The VP digested this for a moment and said, “We will not be doing business with Kenny Bartles in the future. We’re not at all happy about the A10 situation. But that is not your worry. Your worry should be getting sued for nonfulfillment of contract.”

“Who—by Kenny?”

“It’s a total hypothetical. It’s never going to happen, as long as you send the parts. You just need to remember that this is not a perfect war in a perfect world.”

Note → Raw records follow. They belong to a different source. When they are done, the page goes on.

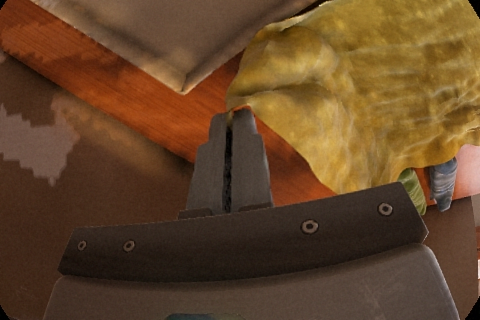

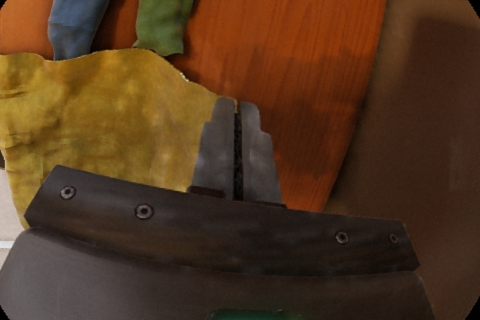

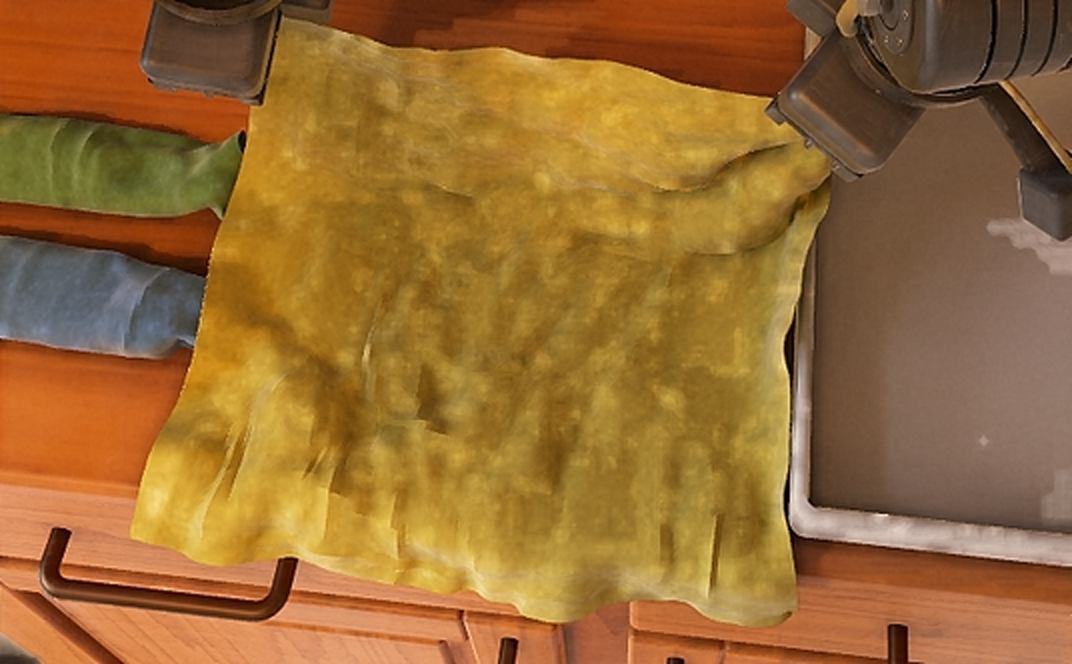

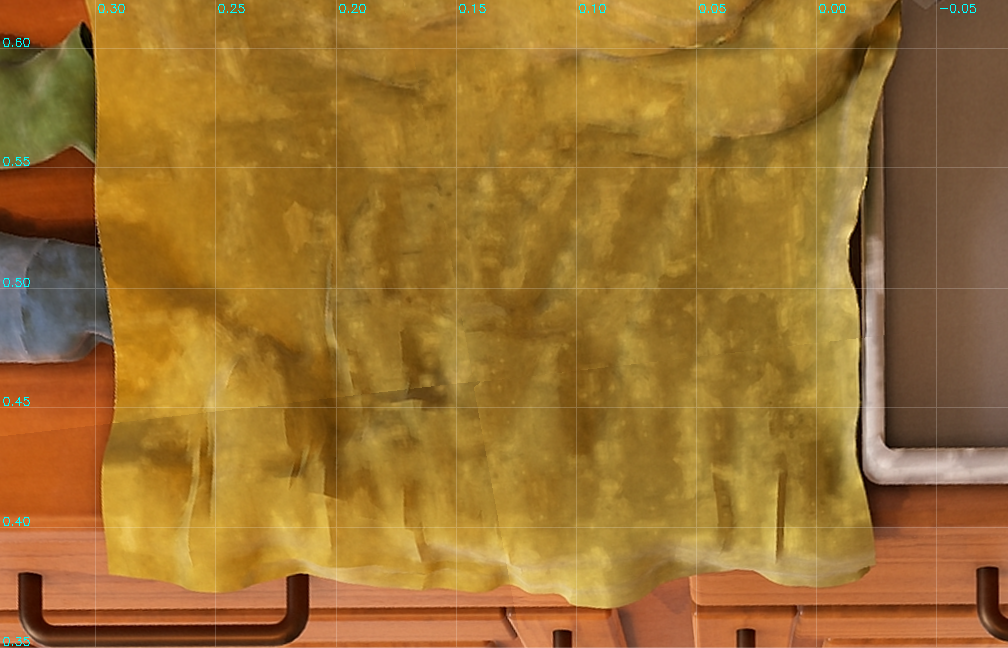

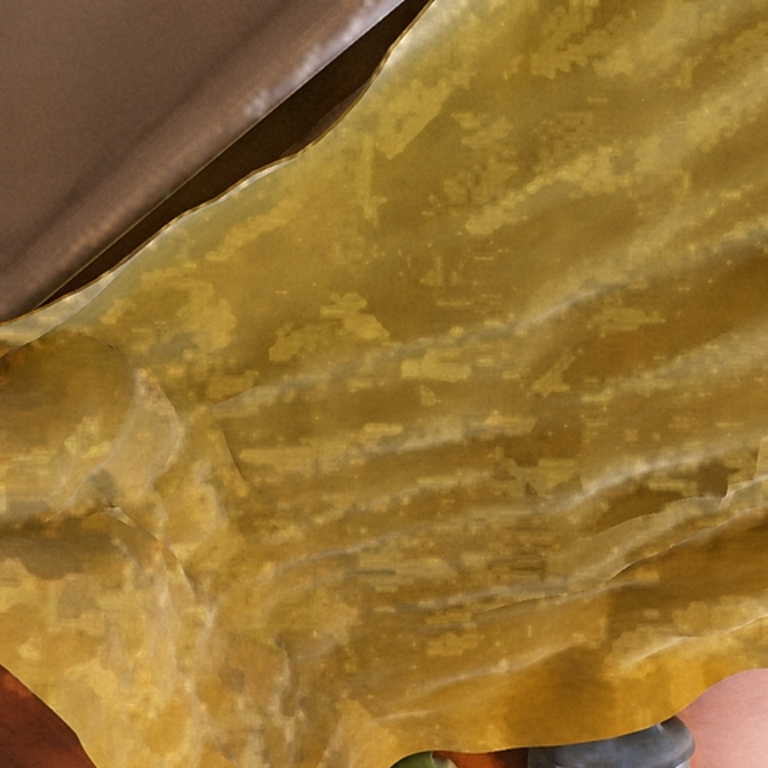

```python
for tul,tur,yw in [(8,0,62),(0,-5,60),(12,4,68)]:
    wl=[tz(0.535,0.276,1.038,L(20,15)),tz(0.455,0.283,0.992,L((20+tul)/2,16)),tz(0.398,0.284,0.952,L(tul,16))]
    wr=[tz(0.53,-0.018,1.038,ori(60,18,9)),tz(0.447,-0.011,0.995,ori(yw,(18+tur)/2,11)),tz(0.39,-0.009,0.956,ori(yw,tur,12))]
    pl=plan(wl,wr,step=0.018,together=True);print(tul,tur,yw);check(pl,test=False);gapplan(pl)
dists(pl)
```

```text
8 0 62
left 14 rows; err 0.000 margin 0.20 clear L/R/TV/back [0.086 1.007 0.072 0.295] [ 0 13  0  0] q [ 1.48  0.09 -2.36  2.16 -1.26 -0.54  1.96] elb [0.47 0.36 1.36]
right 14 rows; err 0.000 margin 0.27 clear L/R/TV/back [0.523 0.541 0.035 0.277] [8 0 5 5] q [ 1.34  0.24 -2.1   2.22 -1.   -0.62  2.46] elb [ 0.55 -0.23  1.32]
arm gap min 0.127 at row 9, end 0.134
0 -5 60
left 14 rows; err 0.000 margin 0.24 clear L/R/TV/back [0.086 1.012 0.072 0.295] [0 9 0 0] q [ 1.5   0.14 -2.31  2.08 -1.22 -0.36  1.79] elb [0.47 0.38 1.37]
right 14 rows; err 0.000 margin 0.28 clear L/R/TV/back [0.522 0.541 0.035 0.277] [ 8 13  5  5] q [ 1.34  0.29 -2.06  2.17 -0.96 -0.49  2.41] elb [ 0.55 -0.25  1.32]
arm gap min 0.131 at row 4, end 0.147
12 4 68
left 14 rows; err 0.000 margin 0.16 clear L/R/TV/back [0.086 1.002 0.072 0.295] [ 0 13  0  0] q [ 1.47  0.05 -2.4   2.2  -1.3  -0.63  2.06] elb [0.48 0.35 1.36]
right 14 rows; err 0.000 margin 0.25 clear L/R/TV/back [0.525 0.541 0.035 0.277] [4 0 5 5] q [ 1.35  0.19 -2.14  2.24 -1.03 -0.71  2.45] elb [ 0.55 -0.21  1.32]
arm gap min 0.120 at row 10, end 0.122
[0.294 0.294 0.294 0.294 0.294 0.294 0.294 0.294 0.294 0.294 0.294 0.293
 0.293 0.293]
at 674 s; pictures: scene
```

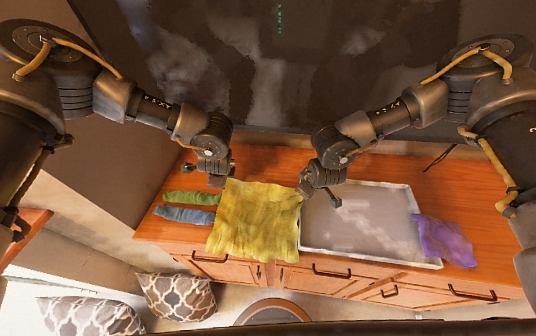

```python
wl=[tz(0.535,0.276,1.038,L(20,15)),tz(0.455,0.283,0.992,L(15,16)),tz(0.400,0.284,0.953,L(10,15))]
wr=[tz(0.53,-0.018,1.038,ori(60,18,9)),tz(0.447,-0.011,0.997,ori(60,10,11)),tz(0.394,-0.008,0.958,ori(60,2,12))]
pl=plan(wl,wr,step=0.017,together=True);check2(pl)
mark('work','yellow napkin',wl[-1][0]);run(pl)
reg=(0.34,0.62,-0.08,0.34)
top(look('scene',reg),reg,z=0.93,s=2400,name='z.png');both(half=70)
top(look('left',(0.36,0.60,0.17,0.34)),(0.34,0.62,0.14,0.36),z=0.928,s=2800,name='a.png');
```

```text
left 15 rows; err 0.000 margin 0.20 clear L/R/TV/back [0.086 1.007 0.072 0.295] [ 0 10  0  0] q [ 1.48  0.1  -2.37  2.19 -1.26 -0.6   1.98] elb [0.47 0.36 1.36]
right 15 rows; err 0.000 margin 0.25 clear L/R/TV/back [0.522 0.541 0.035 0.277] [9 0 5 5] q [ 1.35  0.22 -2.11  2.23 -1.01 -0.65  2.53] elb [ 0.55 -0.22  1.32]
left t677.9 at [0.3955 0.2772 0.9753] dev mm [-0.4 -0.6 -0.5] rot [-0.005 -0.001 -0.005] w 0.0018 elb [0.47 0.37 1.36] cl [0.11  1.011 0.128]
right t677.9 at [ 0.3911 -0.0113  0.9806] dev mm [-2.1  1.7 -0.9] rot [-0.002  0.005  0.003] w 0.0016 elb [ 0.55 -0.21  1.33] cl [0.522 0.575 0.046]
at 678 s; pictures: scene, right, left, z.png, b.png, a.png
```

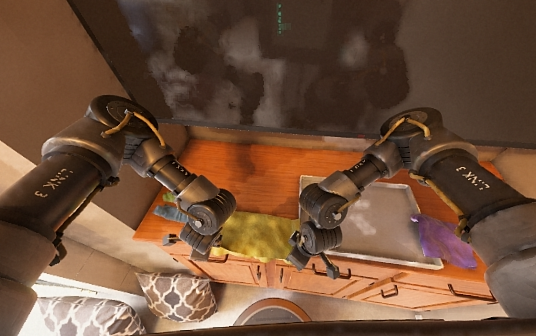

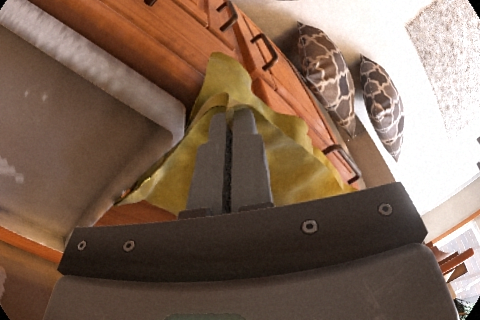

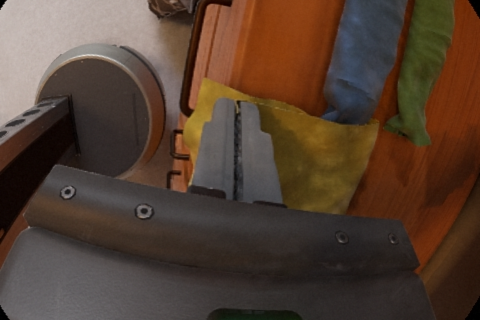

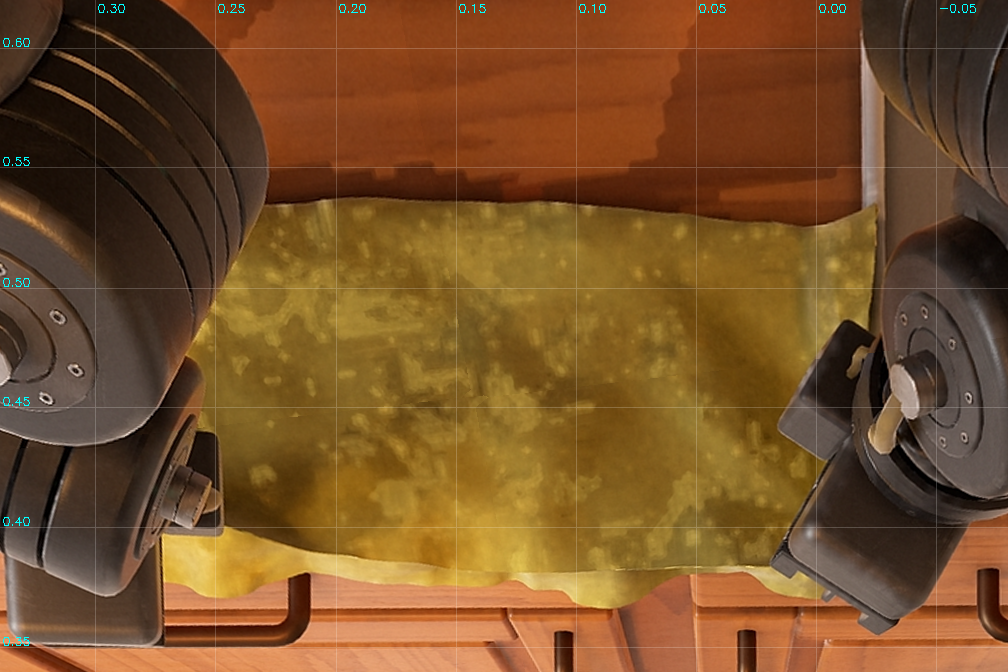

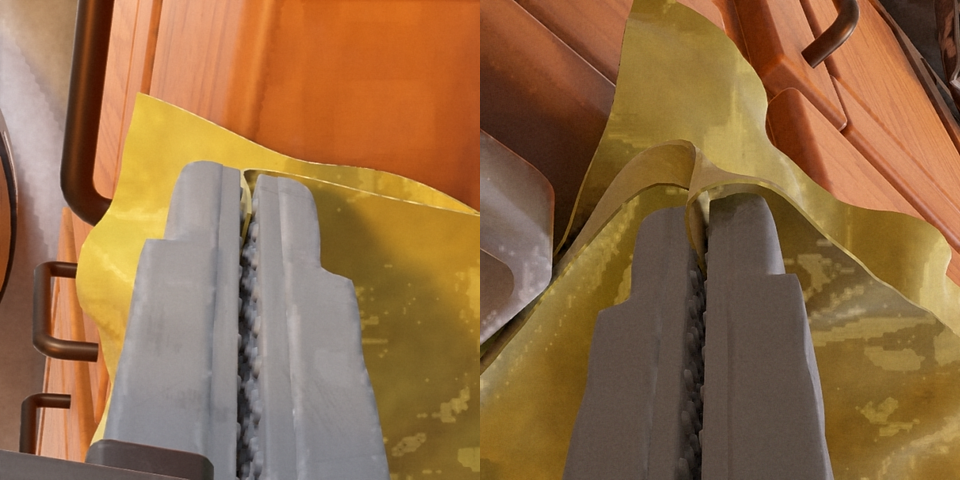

And Joey tried to remember this. Tried to remember that the worst that could happen, in this less than perfect world, was that all the A10s would break down and need to be replaced by better trucks at a later date, and that victory in Iraq might thereby be infinitesimally delayed, and that American taxpayers would have wasted a few million dollars on him and Kenny Bartles and Armando da Rosa and the creeps in Lodz. With the same determination that he’d brought to grabbing hold of his own turds, he flew back to Paraguay and hired an expediter and oversaw the loading of thirty-two tons of parts into containers and drank five bottles of wine in the five nights he had to wait for Logística Internacional to forklift them into a veteran C-130 and fly off with them; but there was no gold ring hidden in this particular pile of shit. When he got back to Washington, he kept right on drinking, and when Connie finally came out with three suitcases and moved in with him, he kept drinking and slept badly, and when Kenny called from Kirkuk to say that the delivery had been accepted and that Joey’s $850,000 was in the pipeline, he had such a bad night that he called Jonathan and confessed what he had done.